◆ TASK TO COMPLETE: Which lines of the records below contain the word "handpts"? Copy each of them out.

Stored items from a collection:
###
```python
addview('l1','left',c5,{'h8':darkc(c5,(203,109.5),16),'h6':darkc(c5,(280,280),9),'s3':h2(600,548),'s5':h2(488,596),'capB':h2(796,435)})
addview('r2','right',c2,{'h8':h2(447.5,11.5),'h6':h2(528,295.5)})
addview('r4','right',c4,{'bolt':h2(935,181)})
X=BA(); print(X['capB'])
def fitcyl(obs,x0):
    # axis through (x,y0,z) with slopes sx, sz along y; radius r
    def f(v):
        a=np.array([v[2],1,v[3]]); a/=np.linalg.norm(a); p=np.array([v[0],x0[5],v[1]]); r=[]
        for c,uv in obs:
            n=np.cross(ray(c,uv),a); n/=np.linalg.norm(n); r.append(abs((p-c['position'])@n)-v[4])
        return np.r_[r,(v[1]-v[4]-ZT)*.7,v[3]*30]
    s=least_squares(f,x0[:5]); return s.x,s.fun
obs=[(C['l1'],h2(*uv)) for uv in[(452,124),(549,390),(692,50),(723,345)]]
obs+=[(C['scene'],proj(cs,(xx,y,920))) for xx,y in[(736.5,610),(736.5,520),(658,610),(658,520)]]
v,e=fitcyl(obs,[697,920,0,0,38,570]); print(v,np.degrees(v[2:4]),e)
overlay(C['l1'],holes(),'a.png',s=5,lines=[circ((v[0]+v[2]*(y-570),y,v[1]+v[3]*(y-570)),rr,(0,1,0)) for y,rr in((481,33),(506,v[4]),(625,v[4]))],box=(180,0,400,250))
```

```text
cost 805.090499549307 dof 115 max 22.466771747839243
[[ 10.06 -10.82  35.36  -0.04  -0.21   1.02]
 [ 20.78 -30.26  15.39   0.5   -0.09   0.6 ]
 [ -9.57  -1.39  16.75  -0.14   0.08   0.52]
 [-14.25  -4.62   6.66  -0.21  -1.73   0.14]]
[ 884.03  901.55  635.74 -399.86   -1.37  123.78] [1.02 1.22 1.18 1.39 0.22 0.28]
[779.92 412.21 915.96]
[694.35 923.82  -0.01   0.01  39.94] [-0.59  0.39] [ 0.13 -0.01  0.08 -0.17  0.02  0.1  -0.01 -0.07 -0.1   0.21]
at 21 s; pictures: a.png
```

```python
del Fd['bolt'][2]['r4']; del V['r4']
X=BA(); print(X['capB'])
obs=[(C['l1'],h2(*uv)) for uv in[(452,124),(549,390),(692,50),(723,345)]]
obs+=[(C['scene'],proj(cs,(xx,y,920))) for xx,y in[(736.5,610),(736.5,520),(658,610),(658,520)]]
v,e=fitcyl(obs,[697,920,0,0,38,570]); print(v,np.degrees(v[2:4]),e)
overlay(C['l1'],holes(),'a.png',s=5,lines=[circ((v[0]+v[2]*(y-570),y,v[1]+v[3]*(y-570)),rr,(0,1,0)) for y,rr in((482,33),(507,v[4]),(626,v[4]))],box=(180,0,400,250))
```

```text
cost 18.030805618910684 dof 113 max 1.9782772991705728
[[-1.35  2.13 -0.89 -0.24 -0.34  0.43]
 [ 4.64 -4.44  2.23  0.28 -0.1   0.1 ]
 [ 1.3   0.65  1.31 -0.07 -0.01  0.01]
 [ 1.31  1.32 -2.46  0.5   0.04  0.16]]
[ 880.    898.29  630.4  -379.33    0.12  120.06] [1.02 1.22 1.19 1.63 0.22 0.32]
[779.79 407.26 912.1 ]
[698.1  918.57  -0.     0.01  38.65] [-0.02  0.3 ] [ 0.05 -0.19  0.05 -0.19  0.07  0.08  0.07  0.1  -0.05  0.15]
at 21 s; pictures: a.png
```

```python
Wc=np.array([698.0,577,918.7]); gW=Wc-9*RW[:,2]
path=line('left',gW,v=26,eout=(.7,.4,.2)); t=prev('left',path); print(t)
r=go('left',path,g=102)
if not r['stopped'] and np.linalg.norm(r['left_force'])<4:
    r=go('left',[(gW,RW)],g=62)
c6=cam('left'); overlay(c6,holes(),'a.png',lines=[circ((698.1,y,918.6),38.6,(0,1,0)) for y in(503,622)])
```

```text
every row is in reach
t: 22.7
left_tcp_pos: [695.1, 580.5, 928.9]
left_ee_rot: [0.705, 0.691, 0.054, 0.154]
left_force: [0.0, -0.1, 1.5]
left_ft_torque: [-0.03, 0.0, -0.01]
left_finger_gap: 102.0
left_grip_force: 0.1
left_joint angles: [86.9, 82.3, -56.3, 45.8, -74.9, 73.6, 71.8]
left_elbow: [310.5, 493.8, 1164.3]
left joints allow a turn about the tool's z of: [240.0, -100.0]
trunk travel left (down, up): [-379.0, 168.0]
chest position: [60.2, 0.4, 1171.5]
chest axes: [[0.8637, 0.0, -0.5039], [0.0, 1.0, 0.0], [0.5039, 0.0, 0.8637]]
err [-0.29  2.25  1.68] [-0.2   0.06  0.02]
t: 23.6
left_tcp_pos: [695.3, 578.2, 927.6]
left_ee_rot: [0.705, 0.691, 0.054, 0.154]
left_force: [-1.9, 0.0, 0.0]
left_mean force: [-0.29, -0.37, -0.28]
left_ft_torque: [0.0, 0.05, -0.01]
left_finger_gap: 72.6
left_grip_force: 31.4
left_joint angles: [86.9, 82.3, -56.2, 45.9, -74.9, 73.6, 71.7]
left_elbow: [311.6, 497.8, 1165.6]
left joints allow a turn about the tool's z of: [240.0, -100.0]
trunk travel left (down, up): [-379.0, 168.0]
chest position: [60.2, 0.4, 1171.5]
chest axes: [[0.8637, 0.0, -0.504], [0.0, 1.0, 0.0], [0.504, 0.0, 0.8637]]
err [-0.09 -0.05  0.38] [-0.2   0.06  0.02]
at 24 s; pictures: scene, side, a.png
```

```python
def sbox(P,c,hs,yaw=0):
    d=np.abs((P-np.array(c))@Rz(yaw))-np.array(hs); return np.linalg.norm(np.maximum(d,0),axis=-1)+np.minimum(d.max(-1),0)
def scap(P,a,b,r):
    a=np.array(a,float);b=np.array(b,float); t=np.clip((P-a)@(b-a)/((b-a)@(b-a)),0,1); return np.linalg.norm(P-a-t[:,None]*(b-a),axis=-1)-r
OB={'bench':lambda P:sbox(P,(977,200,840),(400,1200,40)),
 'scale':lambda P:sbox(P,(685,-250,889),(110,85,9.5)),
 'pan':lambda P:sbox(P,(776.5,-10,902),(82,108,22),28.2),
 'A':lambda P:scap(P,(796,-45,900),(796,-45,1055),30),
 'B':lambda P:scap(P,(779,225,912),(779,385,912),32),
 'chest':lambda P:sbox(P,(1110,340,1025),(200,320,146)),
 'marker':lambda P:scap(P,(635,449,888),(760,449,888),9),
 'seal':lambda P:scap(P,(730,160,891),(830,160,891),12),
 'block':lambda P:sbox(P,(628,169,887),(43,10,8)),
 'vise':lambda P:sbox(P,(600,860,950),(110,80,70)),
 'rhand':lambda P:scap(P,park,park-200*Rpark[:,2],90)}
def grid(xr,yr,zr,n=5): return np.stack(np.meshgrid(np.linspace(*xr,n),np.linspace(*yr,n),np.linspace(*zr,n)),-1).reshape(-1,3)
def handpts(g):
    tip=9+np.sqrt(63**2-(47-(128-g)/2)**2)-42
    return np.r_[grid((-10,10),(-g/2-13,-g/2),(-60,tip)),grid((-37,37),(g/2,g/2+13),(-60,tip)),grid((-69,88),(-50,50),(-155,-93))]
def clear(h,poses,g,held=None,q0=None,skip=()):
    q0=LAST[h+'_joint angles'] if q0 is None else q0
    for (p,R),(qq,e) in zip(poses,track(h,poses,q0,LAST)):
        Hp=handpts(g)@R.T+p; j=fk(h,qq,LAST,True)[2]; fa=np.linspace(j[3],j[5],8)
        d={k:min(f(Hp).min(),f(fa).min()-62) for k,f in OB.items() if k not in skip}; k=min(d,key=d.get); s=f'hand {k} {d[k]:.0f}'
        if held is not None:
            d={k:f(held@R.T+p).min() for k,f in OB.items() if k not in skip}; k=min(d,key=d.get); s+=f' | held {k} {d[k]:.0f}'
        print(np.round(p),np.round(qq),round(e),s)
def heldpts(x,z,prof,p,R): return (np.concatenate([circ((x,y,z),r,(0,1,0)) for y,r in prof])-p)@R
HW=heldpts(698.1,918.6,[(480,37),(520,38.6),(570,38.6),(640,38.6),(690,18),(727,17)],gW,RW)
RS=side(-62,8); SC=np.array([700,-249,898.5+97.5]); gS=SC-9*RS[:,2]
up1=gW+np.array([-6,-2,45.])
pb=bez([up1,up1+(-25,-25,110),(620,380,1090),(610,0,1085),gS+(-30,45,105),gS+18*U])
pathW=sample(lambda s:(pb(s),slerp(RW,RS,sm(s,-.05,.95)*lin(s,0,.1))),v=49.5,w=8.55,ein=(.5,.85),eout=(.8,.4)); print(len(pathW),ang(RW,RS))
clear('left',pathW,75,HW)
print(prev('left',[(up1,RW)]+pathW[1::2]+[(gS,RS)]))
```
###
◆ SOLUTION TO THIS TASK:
def handpts(g):
        Hp=handpts(g)@R.T+p; j=fk(h,qq,LAST,True)[2]; fa=np.linspace(j[3],j[5],8)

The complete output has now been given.